IBMは3月17日に、無料のクラウドプラットフォームであるIBM Quantum Open Planを更新し、研究者の運用時間制限を引き上げ、Heron R2の高度なプロセッサへのアクセスを解放しました。これにより、より多くの研究者が複雑な量子計算実験を実行できるようになります。この進展は、ビットコインの開発者がポスト量子暗号の推進を加速している時期に重なり、IBMは2026年末までに「量子優位性」の実現を目指しています。
IBMの量子オープンプランは通常、28日ごとにユーザーに10分間の量子コンピュータ利用時間を提供しています。今回の更新では特別キャンペーンを実施:過去12ヶ月間に20分の計算時間を使用した研究者は、今後12ヶ月間に180分の運用時間を獲得できます。
今回、Heron R2プロセッサ(コードネーム:ibm_kingston)へのアクセスも同時に解放され、より高度な量子研究タスク、例えばハイブリッド最適化アルゴリズム、誤差緩和実験、コンセプト検証などを行えるようになりました。IBMはまた、研究者が研究計画を立て、応用例を特定し、研究資金を獲得できるよう支援する新しいコースも提供予定です。

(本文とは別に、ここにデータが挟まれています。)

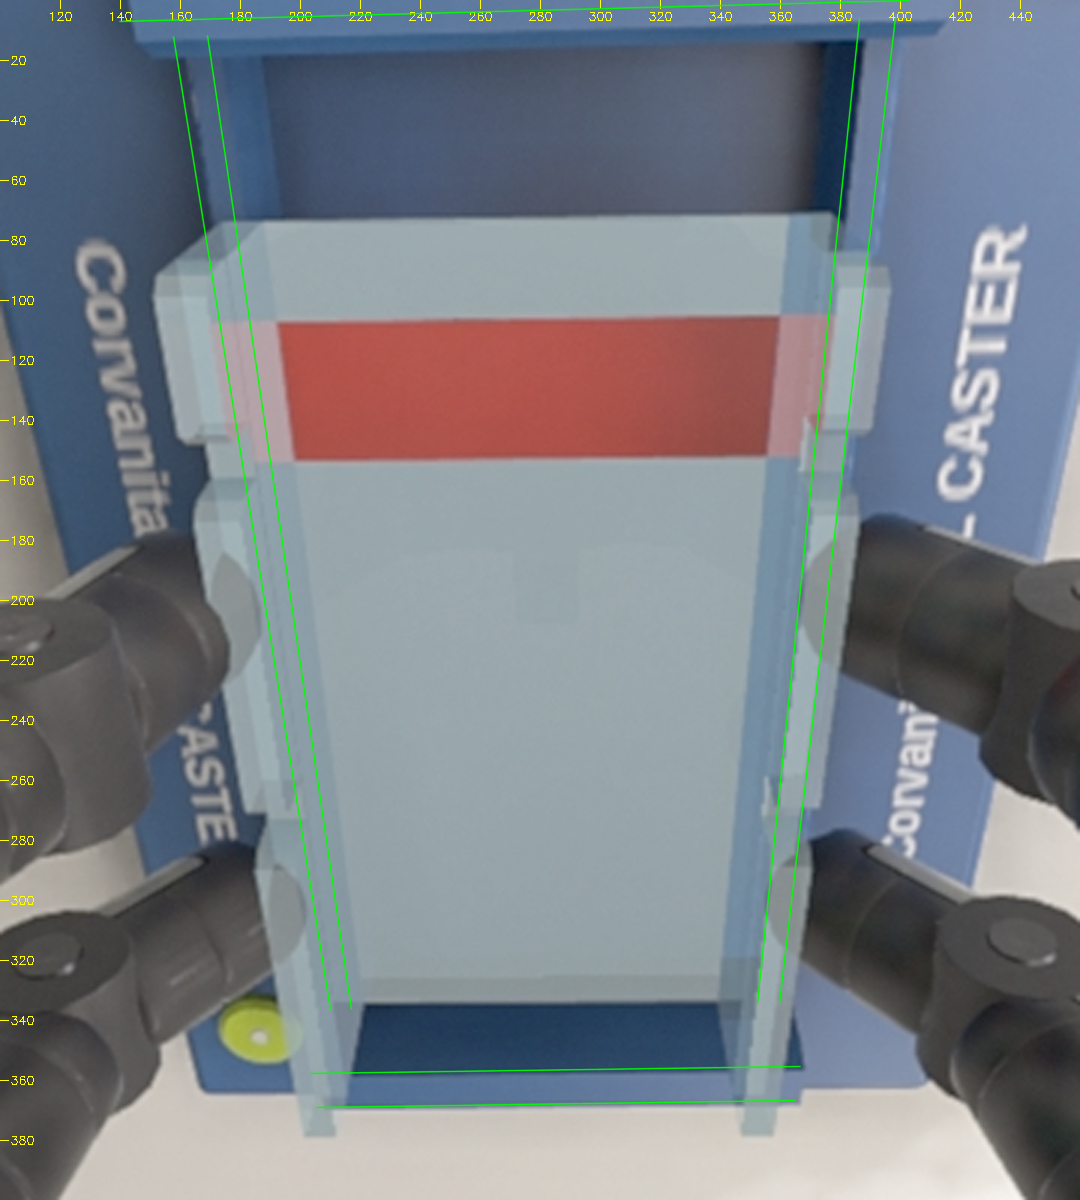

IBMは次のように述べています。「量子計算へのオープンアクセスは、小規模な回路を実行する初心者だけに向けられるべきではありません。私たちは、真剣に研究に取り組む研究者もIBM Quantum Open Planから本当の研究価値を得られるようにしたいのです。」
この更新は、IBMのより広範な量子ロードマップの一部です。2025年10月、IBMの研究者は120量子ビットを絡めてGHz帯の「猫の状態」を作り出し、大規模な量子エンタングルメントの実現可能性を示しました。同年11月には、120量子ビットのNighthawkプロセッサを発表し、2026年末までに検証済みの量子優位性の達成を目標としています。IBMの最終目標は、今後10年以内にフォールトトレラント(誤り訂正可能な)量子コンピュータを構築することです。これらのシステムは、量子ノイズによる誤りを自動的に修正し、従来のシステムでは不可能な複雑なアルゴリズムの実行を可能にします。
IBMの量子研究の加速により、ビットコインの開発者もポスト量子防御策の展開を急いでいます。ビットコイン改善提案(BIP)360はGitHubのコードリポジトリに統合されており、その主要な設計は次の通りです。
「P2MR(ペイメント・トゥ・メルクル・ルート)」新出力タイプの導入:ポスト量子署名方式の基盤を築き、将来的にビットコインネットワークにポスト量子暗号アルゴリズムを統合できるようにする。
「鍵パス支出」機能の無効化:ビットコインが支出される際に公開鍵が露出するのを防ぎ、量子コンピュータによる公開鍵から秘密鍵を逆算する理論的リスクを排除。
BIP 360の共同著者で暗号学者のEthan Heilmanは、「我々は、十分な準備を行うことの重要性を信じる人々を団結させようと努力しています。すべての問題を真剣に考え、ソフトウェアの準備も整えています。量子の脅威が本格化したときに、私たちはこの議論に勝ち、実装の準備も整えているのです」と述べています。
しかし、業界内では量子脅威の緊急性について意見が分かっています。Ark Investとビットコイン金融サービス企業Unchainedが共同で発表した報告書は、量子計算がビットコインに長期的なリスクをもたらすものの、即時の脅威ではないと指摘しています。現在の量子コンピュータの計算能力は、ビットコインの暗号技術を解読するには遠く及ばず、BIP 360も正式な審査と広範なコミュニティの合意を経てネットワーク上で実装される必要があります。
IBMはQuantum Open Planを更新し、特定条件下での運用時間を28日ごと10分から180分に大幅に引き上げ、Heron R2の高度なプロセッサへのアクセスも解放しました。これにより、研究者はより複雑な量子実験を行えるようになり、ポスト量子暗号や誤差緩和などの研究分野の進展が加速します。
BIP 360は、ビットコインに新しい出力構造を導入し、量子コンピュータによる鍵パス支出のリスクを排除するための措置を講じています。ただし、正式な改良提案の審査とコミュニティの合意を経ていないため、現時点ではビットコインのメインネットには実装されていません。
Ark InvestとUnchainedの共同報告によると、現時点の量子コンピュータの計算能力は、ビットコインの暗号を解読するには十分ではありません。IBMのフォールトトレラント量子コンピュータのロードマップの完了予定は本年末(約2029〜2030年)であり、量子脅威は長期的なリスクと評価されています。